Que veinte años no es nada

Que veinte años no es nada, Marta Rivera de la Cruz, Algaida, 1998.

Esta novela con nombre de tango es una de las primeras publicadas por la autora. Ganó el Premio Ateneo Joven en el año 1998.

Uno de los protagonistas, Cósimo Herrera, escritor y eterno candidato al Premio Nobel de Literatura, recala en la pequeña ciudad de Ribanova. Allí conoce a Luisa, veinte años más joven que él, y entre ellos nace una relación amorosa imposible.

Estos son solo dos de los personajes de esta obra coral que, como en un puzle, cada pieza tiene la misma importancia que el resto, y si faltara una, el puzle quedaría incompleto.  Historia de historias, contada con mucho detalle, ambientada en una ciudad de provincias donde sus habitantes tejen sus vidas, guardan sus secretos y establecen sus relaciones.

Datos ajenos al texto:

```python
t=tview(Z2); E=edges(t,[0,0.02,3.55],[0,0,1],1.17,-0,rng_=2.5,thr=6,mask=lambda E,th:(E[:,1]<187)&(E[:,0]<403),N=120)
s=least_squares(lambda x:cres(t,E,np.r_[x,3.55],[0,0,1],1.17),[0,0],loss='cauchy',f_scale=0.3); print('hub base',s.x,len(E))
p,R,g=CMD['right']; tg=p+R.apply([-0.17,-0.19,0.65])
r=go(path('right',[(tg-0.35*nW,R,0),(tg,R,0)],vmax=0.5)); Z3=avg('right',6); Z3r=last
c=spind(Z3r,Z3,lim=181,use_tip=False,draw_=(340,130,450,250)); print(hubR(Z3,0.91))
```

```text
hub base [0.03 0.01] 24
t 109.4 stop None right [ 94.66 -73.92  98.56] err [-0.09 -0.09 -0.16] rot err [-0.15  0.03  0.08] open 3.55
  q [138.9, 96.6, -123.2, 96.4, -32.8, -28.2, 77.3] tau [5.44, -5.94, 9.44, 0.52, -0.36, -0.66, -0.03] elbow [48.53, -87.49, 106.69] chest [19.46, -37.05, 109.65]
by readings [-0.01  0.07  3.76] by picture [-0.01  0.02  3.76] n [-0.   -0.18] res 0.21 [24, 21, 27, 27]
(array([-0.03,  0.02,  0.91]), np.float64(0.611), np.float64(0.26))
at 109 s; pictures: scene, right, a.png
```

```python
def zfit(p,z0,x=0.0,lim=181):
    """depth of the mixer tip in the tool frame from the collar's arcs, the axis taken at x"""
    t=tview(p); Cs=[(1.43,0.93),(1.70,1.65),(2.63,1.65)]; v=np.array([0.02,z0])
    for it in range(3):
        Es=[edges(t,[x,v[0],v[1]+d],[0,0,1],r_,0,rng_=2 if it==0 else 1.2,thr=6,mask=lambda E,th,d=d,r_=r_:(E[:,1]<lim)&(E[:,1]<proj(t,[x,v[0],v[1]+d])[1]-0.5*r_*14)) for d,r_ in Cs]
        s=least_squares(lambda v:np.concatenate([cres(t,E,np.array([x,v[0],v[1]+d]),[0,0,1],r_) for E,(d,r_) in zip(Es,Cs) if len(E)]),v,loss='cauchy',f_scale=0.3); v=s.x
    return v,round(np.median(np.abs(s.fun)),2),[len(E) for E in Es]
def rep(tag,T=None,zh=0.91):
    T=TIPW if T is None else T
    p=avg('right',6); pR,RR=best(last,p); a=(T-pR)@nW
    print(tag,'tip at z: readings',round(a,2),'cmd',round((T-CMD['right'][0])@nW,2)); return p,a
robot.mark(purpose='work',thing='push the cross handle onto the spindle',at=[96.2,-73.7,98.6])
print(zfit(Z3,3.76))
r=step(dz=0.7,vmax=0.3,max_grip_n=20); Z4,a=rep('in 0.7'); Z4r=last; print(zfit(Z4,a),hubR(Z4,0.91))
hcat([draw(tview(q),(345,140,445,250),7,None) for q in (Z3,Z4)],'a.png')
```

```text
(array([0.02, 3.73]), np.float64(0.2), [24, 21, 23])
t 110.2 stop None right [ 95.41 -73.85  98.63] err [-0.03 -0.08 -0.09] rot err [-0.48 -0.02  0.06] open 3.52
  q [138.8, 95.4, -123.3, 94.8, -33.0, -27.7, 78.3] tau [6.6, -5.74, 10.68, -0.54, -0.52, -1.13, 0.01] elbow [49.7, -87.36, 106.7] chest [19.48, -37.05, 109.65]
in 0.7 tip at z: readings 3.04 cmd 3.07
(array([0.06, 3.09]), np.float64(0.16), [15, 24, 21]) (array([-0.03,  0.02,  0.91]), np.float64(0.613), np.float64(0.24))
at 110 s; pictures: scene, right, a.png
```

Ribanova, escenario inventado en varias novelas de Marta Rivera de la Cruz, corresponde a la ciudad de Lugo.

Como expresó la propia autora, “estoy segura de que si la gente se decidiera a prestar más atención a las cosas y a contarlas nos impresionaríamos. El ochenta por ciento de las cosas que cuento en la novela son verdad, cosas que pasaron en mi familia, me las contaron, o son acontecimientos históricos. Por ejemplo, el chico ciego cuya obsesión es no poder imaginarse el agua corriendo, eso es una historia de mi abuela, de un chico que ella conoció. Pues de ahí ya saldría una novela entera. O mi abuelo, que nació en Ceuta y llegó a Lugo a los cuatro años con el choque que supone pasar de una cultura casi árabe a una cristiana norteña. A Lugo empezaban a llegar las películas de Carlos Gardel, y mi abuelo había hablado con Carlos Gardel en el casino de Oficiales en Ceuta porque su padre era militar. Gardel era un mito que no nos podemos imaginar en esta cultura de la televisión, ¡y mi abuelo-niño había hablado con él!
Mi familia es muy numerosa, y tengo cientos de historias pequeñas, fabulosas. El mundo es un vivero de historias increíbles, pero hay que pararse a reflexionar.”